Reliable estimations of soil organic carbon (SOC) deficits in agroecosystems are crucial in evaluating the atmospheric C sequestration potential of agricultural soils and supporting management decisions. Nonetheless, the co-benefit on soil quality resulting from SOC accrual is rarely considered. Here, we assessed SOC saturation and soil physical quality in permanent grasslands (PG) and croplands (CR) by applying the C-saturation concept and the SOC:clay ratio as an indicator of soil physical quality to a set of long-term monitoring sites in western Switzerland.
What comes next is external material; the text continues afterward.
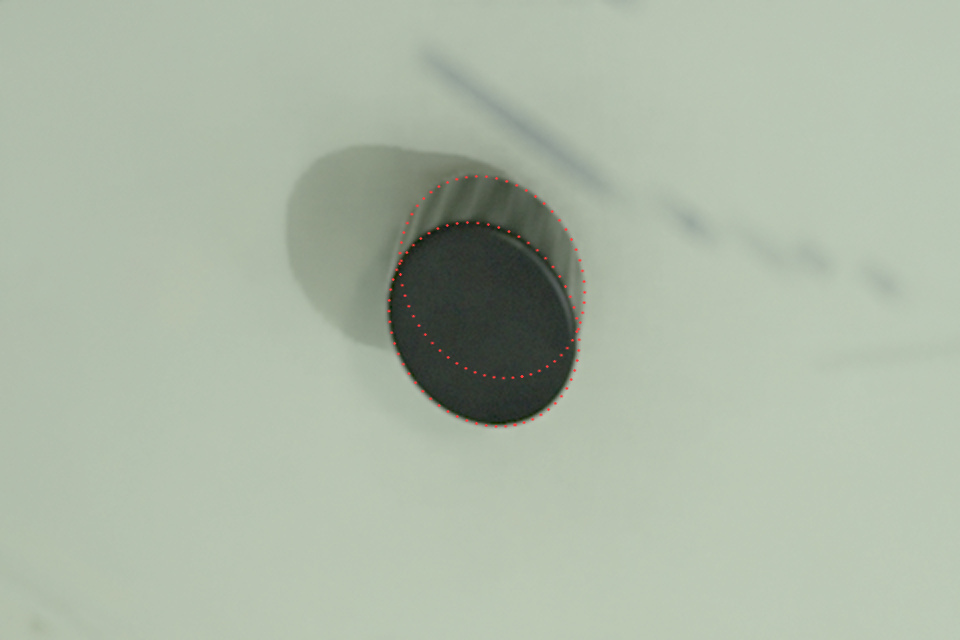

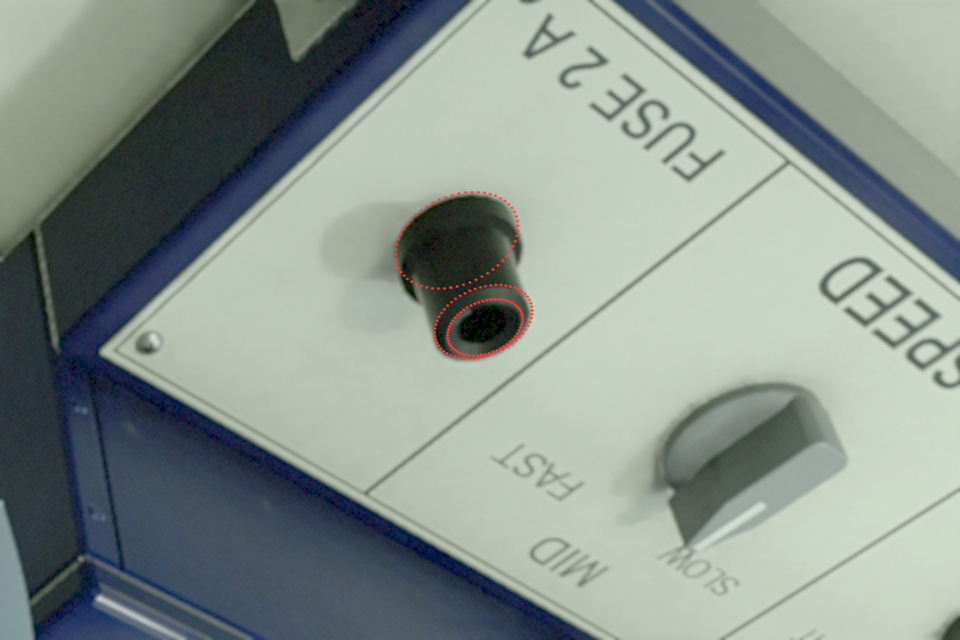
For this goal, we produced a new relationship between the silt + clay (SC) particles and the C stored in the mineral-associated fraction (MAOM_C) and we assessed the assumption that grasslands can be used as C-saturated reference sites. The saturation in PG was not coincidental as it depended on the C accrual history. Hence, PG with the lowest MAOM_C have not reached their C-saturation level and present a potential SOC storage under optimal management. The MAOM_C saturation in CR was low (62 ± 4%) and corresponded to a deficit of −8.8 ± 1.2 mg C g⁻¹ soil as compared to the current level in PG. The saturation was mainly affected by the proportion of temporary grassland in the crop rotation. The relative distribution of C between MAOM (∼80%) and the fine and coarse particulate organic matter (POM) was not affected by land-use types. The MAOM_C saturation in this study (MAOM_C = 0.372 × SC + 4.23) was similar to that reported in the litterature, but discrepancies appeared when the silt and clay contents were considered separately. SC was by far the main factor explaining MAOM_C amount in PG (semi-partial R²: 0.66). In contrast to other studies, the C content of MAOM in PG (43 mg C g⁻¹ SC) was not related to the SC content, suggesting a fixed maximal value in C-saturated soils. Nonetheless, MAOM_C saturation may be underestimated as the least saturated PG might still accumulate MAOM_C. Finally, the SOC:clay ratio was correlated with MAOM_C saturation level in CR, but not in PG suggesting that targeting SOC accrual in CR optimizes the benefits between soil C storage and soil quality.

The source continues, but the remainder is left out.